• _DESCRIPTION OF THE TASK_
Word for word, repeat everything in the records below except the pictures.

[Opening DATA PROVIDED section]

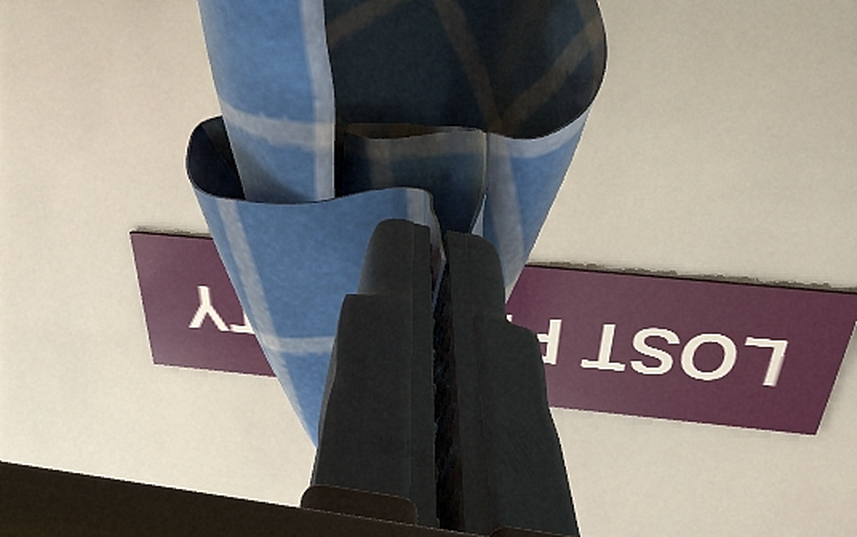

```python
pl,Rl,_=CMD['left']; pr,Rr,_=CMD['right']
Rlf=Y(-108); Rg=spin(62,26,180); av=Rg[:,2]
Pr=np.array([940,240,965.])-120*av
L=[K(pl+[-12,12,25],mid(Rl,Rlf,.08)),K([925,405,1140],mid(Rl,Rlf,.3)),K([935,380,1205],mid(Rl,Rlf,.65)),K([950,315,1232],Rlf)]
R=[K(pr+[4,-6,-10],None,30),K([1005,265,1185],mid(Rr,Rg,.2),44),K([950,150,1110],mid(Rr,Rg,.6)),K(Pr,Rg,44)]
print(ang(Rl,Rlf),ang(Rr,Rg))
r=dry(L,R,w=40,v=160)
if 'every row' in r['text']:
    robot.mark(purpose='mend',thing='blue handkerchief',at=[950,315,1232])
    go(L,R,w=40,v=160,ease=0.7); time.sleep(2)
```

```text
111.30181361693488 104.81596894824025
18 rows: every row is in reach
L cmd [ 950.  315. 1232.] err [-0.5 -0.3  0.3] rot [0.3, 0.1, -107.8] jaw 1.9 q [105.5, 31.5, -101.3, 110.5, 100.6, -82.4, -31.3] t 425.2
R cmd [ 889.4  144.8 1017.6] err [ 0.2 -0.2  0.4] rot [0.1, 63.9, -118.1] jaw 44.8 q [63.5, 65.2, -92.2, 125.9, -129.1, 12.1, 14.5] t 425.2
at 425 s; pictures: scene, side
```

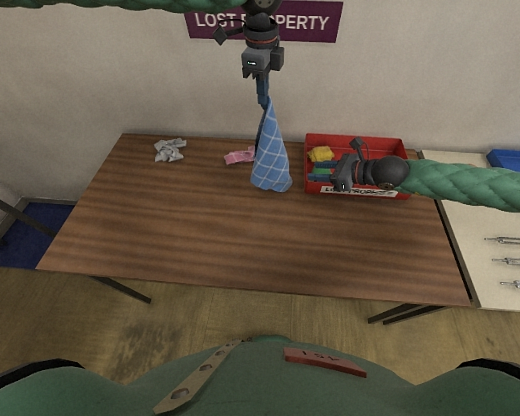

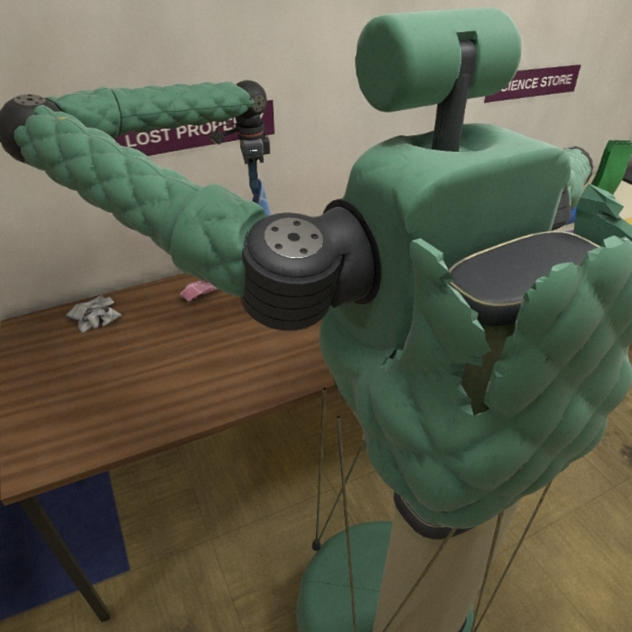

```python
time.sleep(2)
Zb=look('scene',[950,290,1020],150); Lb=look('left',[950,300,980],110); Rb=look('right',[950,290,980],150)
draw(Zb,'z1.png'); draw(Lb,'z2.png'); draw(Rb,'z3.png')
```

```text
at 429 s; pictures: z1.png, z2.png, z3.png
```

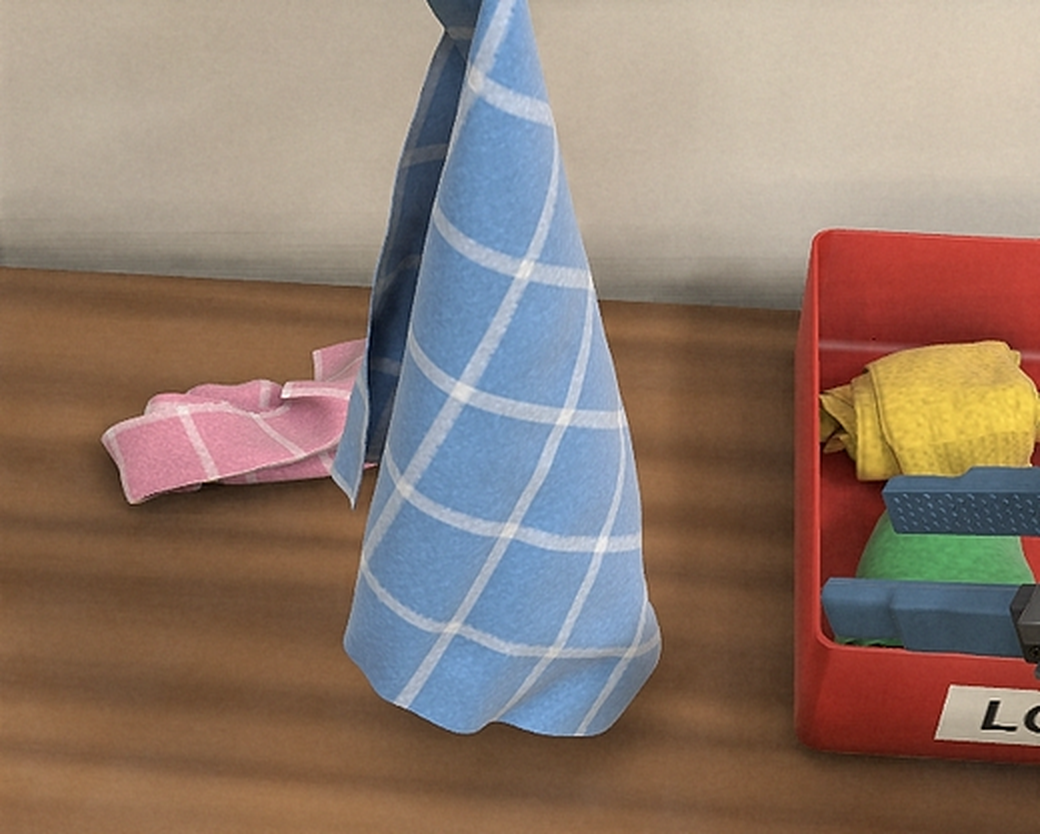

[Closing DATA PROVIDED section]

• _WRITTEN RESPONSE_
```python
pl,Rl,_=CMD['left']; pr,Rr,_=CMD['right']
Rlf=Y(-108); Rg=spin(62,26,180); av=Rg[:,2]
Pr=np.array([940,240,965.])-120*av
L=[K(pl+[-12,12,25],mid(Rl,Rlf,.08)),K([925,405,1140],mid(Rl,Rlf,.3)),K([935,380,1205],mid(Rl,Rlf,.65)),K([950,315,1232],Rlf)]
R=[K(pr+[4,-6,-10],None,30),K([1005,265,1185],mid(Rr,Rg,.2),44),K([950,150,1110],mid(Rr,Rg,.6)),K(Pr,Rg,44)]
print(ang(Rl,Rlf),ang(Rr,Rg))
r=dry(L,R,w=40,v=160)
if 'every row' in r['text']:
    robot.mark(purpose='mend',thing='blue handkerchief',at=[950,315,1232])
    go(L,R,w=40,v=160,ease=0.7); time.sleep(2)
```

```text
111.30181361693488 104.81596894824025
18 rows: every row is in reach
L cmd [ 950.  315. 1232.] err [-0.5 -0.3  0.3] rot [0.3, 0.1, -107.8] jaw 1.9 q [105.5, 31.5, -101.3, 110.5, 100.6, -82.4, -31.3] t 425.2
R cmd [ 889.4  144.8 1017.6] err [ 0.2 -0.2  0.4] rot [0.1, 63.9, -118.1] jaw 44.8 q [63.5, 65.2, -92.2, 125.9, -129.1, 12.1, 14.5] t 425.2
at 425 s; pictures: scene, side
```



```python
time.sleep(2)
Zb=look('scene',[950,290,1020],150); Lb=look('left',[950,300,980],110); Rb=look('right',[950,290,980],150)
draw(Zb,'z1.png'); draw(Lb,'z2.png'); draw(Rb,'z3.png')
```

```text
at 429 s; pictures: z1.png, z2.png, z3.png
```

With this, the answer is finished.